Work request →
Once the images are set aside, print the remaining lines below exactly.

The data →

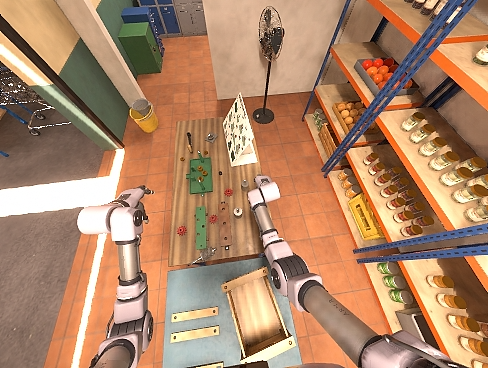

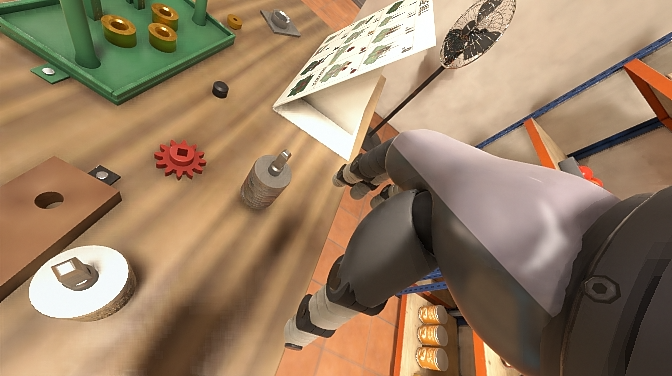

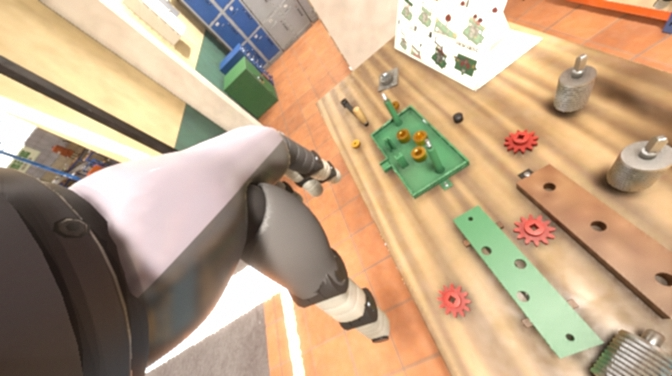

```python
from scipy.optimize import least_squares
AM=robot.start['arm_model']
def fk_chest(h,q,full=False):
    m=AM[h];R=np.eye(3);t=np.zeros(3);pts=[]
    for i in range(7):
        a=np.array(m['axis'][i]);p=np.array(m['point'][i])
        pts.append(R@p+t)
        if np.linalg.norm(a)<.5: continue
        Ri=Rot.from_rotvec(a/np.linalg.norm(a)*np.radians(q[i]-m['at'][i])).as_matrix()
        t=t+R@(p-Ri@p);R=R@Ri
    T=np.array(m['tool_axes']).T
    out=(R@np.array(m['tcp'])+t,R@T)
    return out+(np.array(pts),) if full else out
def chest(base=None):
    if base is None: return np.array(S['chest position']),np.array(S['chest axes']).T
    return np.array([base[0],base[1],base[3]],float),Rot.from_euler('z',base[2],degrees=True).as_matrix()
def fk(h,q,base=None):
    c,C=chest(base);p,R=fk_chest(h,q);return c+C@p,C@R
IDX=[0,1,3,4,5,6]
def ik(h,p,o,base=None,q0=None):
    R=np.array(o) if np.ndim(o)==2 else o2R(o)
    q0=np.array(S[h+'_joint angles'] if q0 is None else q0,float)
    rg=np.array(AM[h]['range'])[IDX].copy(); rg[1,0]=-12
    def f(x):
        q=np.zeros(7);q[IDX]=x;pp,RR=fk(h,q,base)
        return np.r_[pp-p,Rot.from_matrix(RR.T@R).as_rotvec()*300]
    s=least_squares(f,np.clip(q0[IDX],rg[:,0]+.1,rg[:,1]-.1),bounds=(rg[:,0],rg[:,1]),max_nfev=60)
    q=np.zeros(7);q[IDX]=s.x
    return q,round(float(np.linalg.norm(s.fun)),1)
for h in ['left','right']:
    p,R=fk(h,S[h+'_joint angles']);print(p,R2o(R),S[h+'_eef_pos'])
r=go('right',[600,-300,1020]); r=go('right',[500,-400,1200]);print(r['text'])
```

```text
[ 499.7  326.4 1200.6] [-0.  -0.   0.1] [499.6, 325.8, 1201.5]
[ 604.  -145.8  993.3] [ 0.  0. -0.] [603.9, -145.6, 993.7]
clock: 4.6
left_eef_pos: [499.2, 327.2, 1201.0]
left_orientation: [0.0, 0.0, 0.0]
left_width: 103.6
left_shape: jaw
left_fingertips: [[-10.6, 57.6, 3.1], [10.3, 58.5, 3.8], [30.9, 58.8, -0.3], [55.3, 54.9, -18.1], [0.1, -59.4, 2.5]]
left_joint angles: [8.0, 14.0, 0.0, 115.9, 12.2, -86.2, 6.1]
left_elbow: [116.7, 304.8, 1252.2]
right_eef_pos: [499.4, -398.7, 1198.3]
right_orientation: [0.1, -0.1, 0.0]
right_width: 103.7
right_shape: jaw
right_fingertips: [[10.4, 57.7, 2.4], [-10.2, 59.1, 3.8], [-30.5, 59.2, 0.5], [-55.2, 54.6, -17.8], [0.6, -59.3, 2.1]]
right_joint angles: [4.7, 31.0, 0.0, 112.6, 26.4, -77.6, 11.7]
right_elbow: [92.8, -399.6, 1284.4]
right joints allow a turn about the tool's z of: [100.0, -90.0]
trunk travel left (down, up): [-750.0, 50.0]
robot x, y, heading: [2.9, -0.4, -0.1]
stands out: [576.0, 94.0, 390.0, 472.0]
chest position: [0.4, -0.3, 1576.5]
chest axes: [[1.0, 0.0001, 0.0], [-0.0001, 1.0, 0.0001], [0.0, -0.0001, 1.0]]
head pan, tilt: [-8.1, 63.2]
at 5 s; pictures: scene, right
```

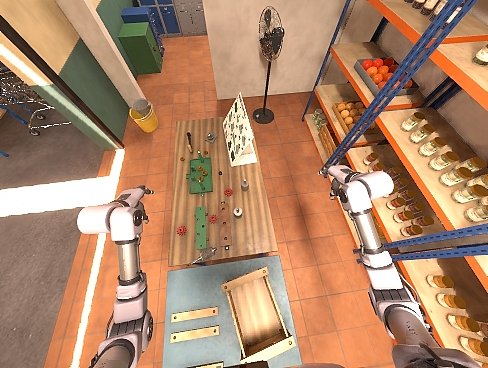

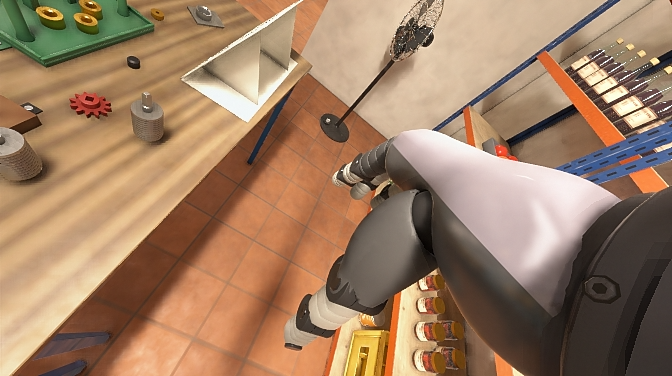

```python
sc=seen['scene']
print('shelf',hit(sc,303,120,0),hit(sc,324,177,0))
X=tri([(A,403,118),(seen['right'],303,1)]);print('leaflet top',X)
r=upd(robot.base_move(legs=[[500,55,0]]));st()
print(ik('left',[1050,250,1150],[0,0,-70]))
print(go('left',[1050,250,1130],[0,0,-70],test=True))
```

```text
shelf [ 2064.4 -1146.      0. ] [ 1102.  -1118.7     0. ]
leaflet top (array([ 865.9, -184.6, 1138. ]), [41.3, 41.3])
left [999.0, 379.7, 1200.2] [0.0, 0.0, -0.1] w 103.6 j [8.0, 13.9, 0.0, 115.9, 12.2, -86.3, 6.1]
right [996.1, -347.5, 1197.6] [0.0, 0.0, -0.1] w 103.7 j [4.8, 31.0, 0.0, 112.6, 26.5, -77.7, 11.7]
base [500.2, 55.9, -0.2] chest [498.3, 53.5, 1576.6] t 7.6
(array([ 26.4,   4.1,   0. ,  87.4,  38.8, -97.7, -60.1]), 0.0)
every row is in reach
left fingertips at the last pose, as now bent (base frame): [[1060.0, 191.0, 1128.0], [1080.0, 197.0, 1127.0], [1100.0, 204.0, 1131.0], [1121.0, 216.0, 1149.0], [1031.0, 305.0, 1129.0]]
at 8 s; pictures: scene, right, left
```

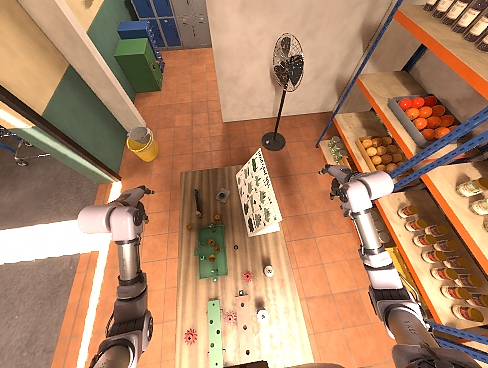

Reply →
```python
from scipy.optimize import least_squares
AM=robot.start['arm_model']
def fk_chest(h,q,full=False):
    m=AM[h];R=np.eye(3);t=np.zeros(3);pts=[]
    for i in range(7):
        a=np.array(m['axis'][i]);p=np.array(m['point'][i])
        pts.append(R@p+t)
        if np.linalg.norm(a)<.5: continue
        Ri=Rot.from_rotvec(a/np.linalg.norm(a)*np.radians(q[i]-m['at'][i])).as_matrix()
        t=t+R@(p-Ri@p);R=R@Ri
    T=np.array(m['tool_axes']).T
    out=(R@np.array(m['tcp'])+t,R@T)
    return out+(np.array(pts),) if full else out
def chest(base=None):
    if base is None: return np.array(S['chest position']),np.array(S['chest axes']).T
    return np.array([base[0],base[1],base[3]],float),Rot.from_euler('z',base[2],degrees=True).as_matrix()
def fk(h,q,base=None):
    c,C=chest(base);p,R=fk_chest(h,q);return c+C@p,C@R
IDX=[0,1,3,4,5,6]
def ik(h,p,o,base=None,q0=None):
    R=np.array(o) if np.ndim(o)==2 else o2R(o)
    q0=np.array(S[h+'_joint angles'] if q0 is None else q0,float)
    rg=np.array(AM[h]['range'])[IDX].copy(); rg[1,0]=-12
    def f(x):
        q=np.zeros(7);q[IDX]=x;pp,RR=fk(h,q,base)
        return np.r_[pp-p,Rot.from_matrix(RR.T@R).as_rotvec()*300]
    s=least_squares(f,np.clip(q0[IDX],rg[:,0]+.1,rg[:,1]-.1),bounds=(rg[:,0],rg[:,1]),max_nfev=60)
    q=np.zeros(7);q[IDX]=s.x
    return q,round(float(np.linalg.norm(s.fun)),1)
for h in ['left','right']:
    p,R=fk(h,S[h+'_joint angles']);print(p,R2o(R),S[h+'_eef_pos'])
r=go('right',[600,-300,1020]); r=go('right',[500,-400,1200]);print(r['text'])
```

```text
[ 499.7  326.4 1200.6] [-0.  -0.   0.1] [499.6, 325.8, 1201.5]
[ 604.  -145.8  993.3] [ 0.  0. -0.] [603.9, -145.6, 993.7]
clock: 4.6
left_eef_pos: [499.2, 327.2, 1201.0]
left_orientation: [0.0, 0.0, 0.0]
left_width: 103.6
left_shape: jaw
left_fingertips: [[-10.6, 57.6, 3.1], [10.3, 58.5, 3.8], [30.9, 58.8, -0.3], [55.3, 54.9, -18.1], [0.1, -59.4, 2.5]]
left_joint angles: [8.0, 14.0, 0.0, 115.9, 12.2, -86.2, 6.1]
left_elbow: [116.7, 304.8, 1252.2]
right_eef_pos: [499.4, -398.7, 1198.3]
right_orientation: [0.1, -0.1, 0.0]
right_width: 103.7
right_shape: jaw
right_fingertips: [[10.4, 57.7, 2.4], [-10.2, 59.1, 3.8], [-30.5, 59.2, 0.5], [-55.2, 54.6, -17.8], [0.6, -59.3, 2.1]]
right_joint angles: [4.7, 31.0, 0.0, 112.6, 26.4, -77.6, 11.7]
right_elbow: [92.8, -399.6, 1284.4]
right joints allow a turn about the tool's z of: [100.0, -90.0]
trunk travel left (down, up): [-750.0, 50.0]
robot x, y, heading: [2.9, -0.4, -0.1]
stands out: [576.0, 94.0, 390.0, 472.0]
chest position: [0.4, -0.3, 1576.5]
chest axes: [[1.0, 0.0001, 0.0], [-0.0001, 1.0, 0.0001], [0.0, -0.0001, 1.0]]
head pan, tilt: [-8.1, 63.2]
at 5 s; pictures: scene, right
```



```python
sc=seen['scene']
print('shelf',hit(sc,303,120,0),hit(sc,324,177,0))
X=tri([(A,403,118),(seen['right'],303,1)]);print('leaflet top',X)
r=upd(robot.base_move(legs=[[500,55,0]]));st()
print(ik('left',[1050,250,1150],[0,0,-70]))
print(go('left',[1050,250,1130],[0,0,-70],test=True))
```

```text
shelf [ 2064.4 -1146.      0. ] [ 1102.  -1118.7     0. ]
leaflet top (array([ 865.9, -184.6, 1138. ]), [41.3, 41.3])
left [999.0, 379.7, 1200.2] [0.0, 0.0, -0.1] w 103.6 j [8.0, 13.9, 0.0, 115.9, 12.2, -86.3, 6.1]
right [996.1, -347.5, 1197.6] [0.0, 0.0, -0.1] w 103.7 j [4.8, 31.0, 0.0, 112.6, 26.5, -77.7, 11.7]
base [500.2, 55.9, -0.2] chest [498.3, 53.5, 1576.6] t 7.6
(array([ 26.4,   4.1,   0. ,  87.4,  38.8, -97.7, -60.1]), 0.0)
every row is in reach
left fingertips at the last pose, as now bent (base frame): [[1060.0, 191.0, 1128.0], [1080.0, 197.0, 1127.0], [1100.0, 204.0, 1131.0], [1121.0, 216.0, 1149.0], [1031.0, 305.0, 1129.0]]
at 8 s; pictures: scene, right, left
```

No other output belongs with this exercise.